Живков, которому, как я заметил, отведена роль буфера, сказал примиряюще:

– А вообще-то в самом деле, а?

Соммерг спросил раздраженно:

– Вы о чем?

– А если в самом деле, – поинтересовался Живков, – не пишется?

Ну да, ответил я мысленно, если вы не профессионал и не стараетесь приблизиться к профессионализму, бросайте писать, не жалко. А остальные знают: всегда есть на бумаге или в файлах уже набранное, можно и нужно править, улучшать, добавлять, расширять, заострять и так далее. Работа на тот нередкий случай, когда, как говорится, нет вдохновения, а попросту говоря, в этот момент ничего яркого не лезет в голову. И вообще устал, в голове только серый туман.

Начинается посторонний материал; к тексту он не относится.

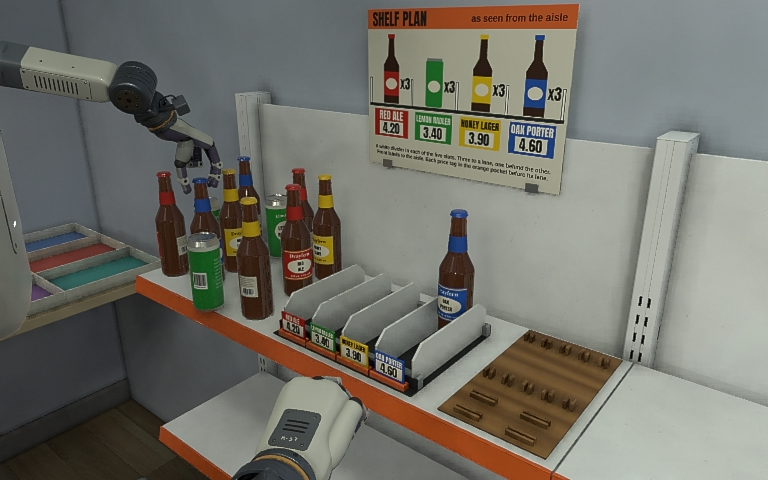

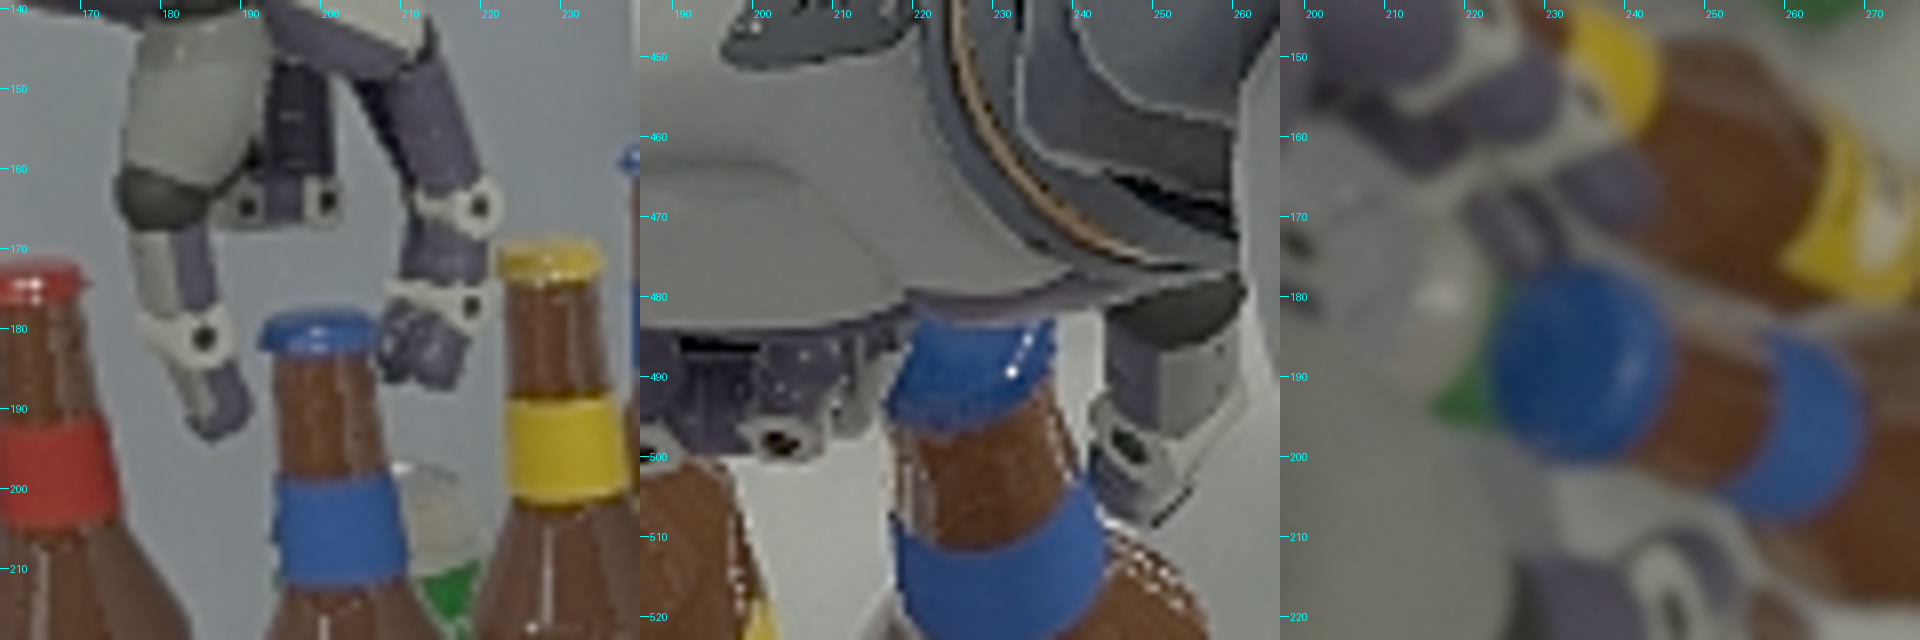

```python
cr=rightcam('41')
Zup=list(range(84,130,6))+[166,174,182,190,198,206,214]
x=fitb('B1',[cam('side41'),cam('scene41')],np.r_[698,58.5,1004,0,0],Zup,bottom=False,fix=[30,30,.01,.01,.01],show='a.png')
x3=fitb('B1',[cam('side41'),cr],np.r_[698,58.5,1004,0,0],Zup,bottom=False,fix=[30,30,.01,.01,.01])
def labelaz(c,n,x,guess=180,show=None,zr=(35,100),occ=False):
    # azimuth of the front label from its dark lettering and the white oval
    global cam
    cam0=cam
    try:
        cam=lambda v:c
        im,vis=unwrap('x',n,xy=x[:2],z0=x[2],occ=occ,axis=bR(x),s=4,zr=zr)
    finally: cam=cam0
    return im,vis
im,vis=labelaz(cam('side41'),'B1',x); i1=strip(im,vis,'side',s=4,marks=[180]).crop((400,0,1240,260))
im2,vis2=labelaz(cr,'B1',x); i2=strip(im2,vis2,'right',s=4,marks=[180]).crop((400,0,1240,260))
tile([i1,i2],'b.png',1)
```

От меня, похоже, ждали ответа, я сказал прописные истины, которые они и так знают:

– Нужно, как простому токарю, садиться за свой литературный станок и дорабатывать написанное. Нет такой вещи, что при повторном прочтении показалась бы безукоризненной! Нет такой вещи, что от доработки стала бы хуже. Классики переписывали свои вещи по двадцать раз, всякий раз улучшая, но оставалась работа и для двадцать первого.

Они переглянулись, я прикусил язык. Да, они вырвали ответ, с которым мне лучше бы помолчать. Я сказал правильные вещи, но сам им, увы, не следую. У меня всегда толпятся новые идеи, новые темы, новые образы – возвращаться и старые править некогда. И они видят, что старые работы я не правлю.

Значит, скрываю что-то новое.

День тянулся в ленивых беседах, все более и более странных. Кто-то назвал бы их бесцельными, разведчик – прощупывающими, дачник – просто вежливой болтовней обо всем и одновременно – ни о чем. Так просто, мол, приятный разговор. А приятный как раз и бывает ни о чем.

Ненадолго пришел Лордер, перекинулся с нами парой слов, потом посмотрел на часы, извинился, ушел. Челлестоун проводил его непонимающим взглядом, поднял голову, солнце брызнуло в глаза. Он исторг рычание, что-то вроде изумления, и тоже поспешил попрощаться. Соммерг сказал им вслед с ехидной улыбкой:

– Побежали воплощать… Ужасный вы человек, Владимир!

Кристина посмотрела с интересом и поощрением, всегда нравится, когда обо мне, часть славы падает и на нее, я же просто спросил, потому что от меня ждали какой-то реакции:

– Я?

– Вы, – подтвердил Соммерг. – Вы вроде бы молчите, только трудитесь над гусем… Что вы такой традиционный, ничего экзотического не попробовали! Ручаюсь, в Москве такого нет даже у президента!